For telescopes, the problem is again down to heating, but this time of the atmosphere, which causes the well known twinkling of stars. In the past, this phenomenon has severely limited the performance of terrestrial instruments. However, all terrestrial telescopes currently being built or designed will incorporate AO to provide images as sharp as those previously obtained only from space.

Adaptive Optics is also finding applications on a more human scale - in eye surgery to be exact. Here, like the atmosphere, the internal fluid is constantly in motion, and a surgeon looking into a patient's eye gets a blurred image of the retina. A new technique using AO is providing a much clearer image, enabling improvements in eye surgery. It has even been suggested that, in the longer term, AO could be used to endow people with supernormal vision!

BAE Systems have interests in many areas which could benefit from AO, including laser and imaging systems. If, for example, a laser can be more efficiently focussed onto a target, then a smaller device can be used, leading to size, energy and cost savings. Such improvements need not be dramatic to be worthwhile, and BAE Systems' strategy is to develop AO systems which are compact and relatively inexpensive, but which nevertheless provide a useful improvement in performance. We are actively engaged in developing all aspects of practical AO systems, and recent test-bed results have been successful.

Deformable mirrors and their control is one of the areas being tackled by our experts at the ATC. These employ an array of small devices that push and pull a glass or polished metal surface into the required shape.

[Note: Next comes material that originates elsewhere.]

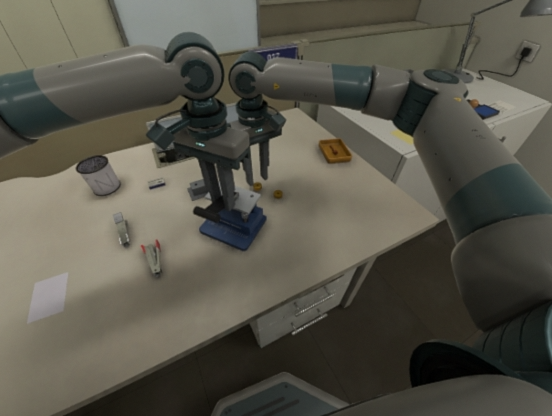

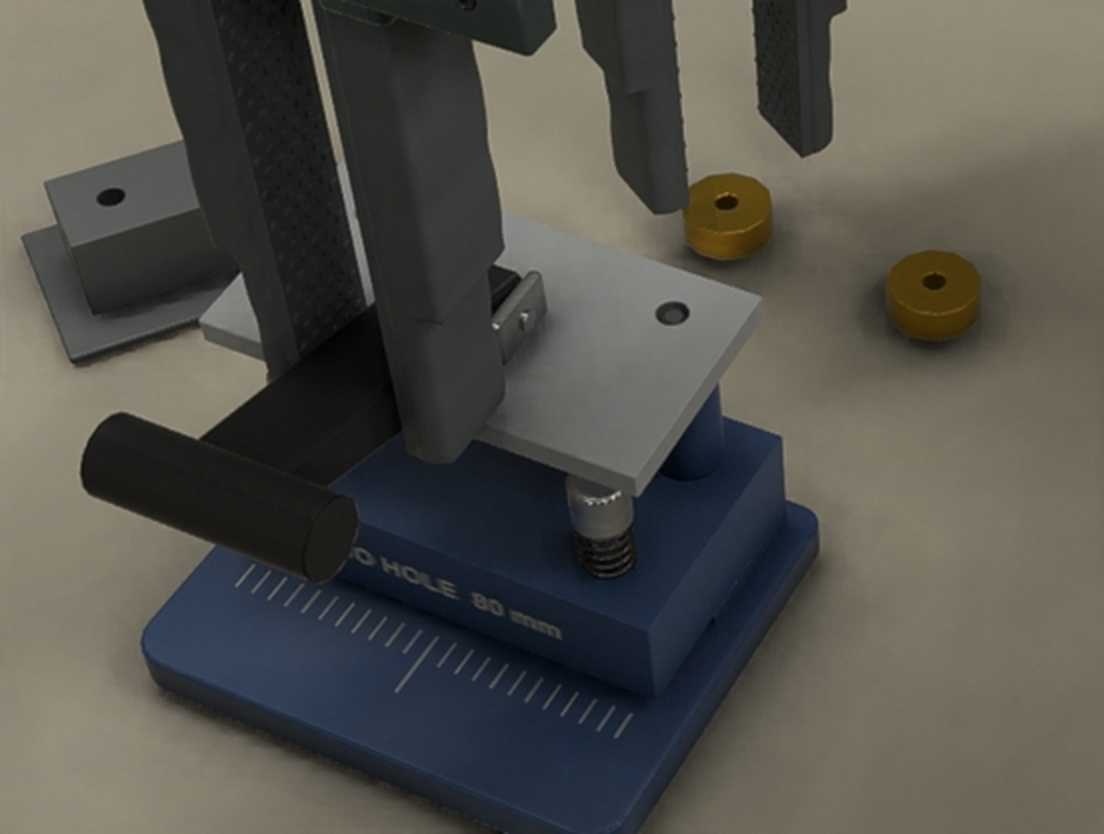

Our latest design has a gold coated mirror approximately 90 mm in diameter which can be reshaped up to 1000 times every second in order to correct for even the fastest movement of the atmosphere.
Deformable mirror
Gold coated deformable mirror developed at ATC

Adaptive optics system
All AO systems consist of three main parts: a wavefront sensor to measure the optical distortion, a deformable mirror which corrects for this distortion, and a control system which links the two.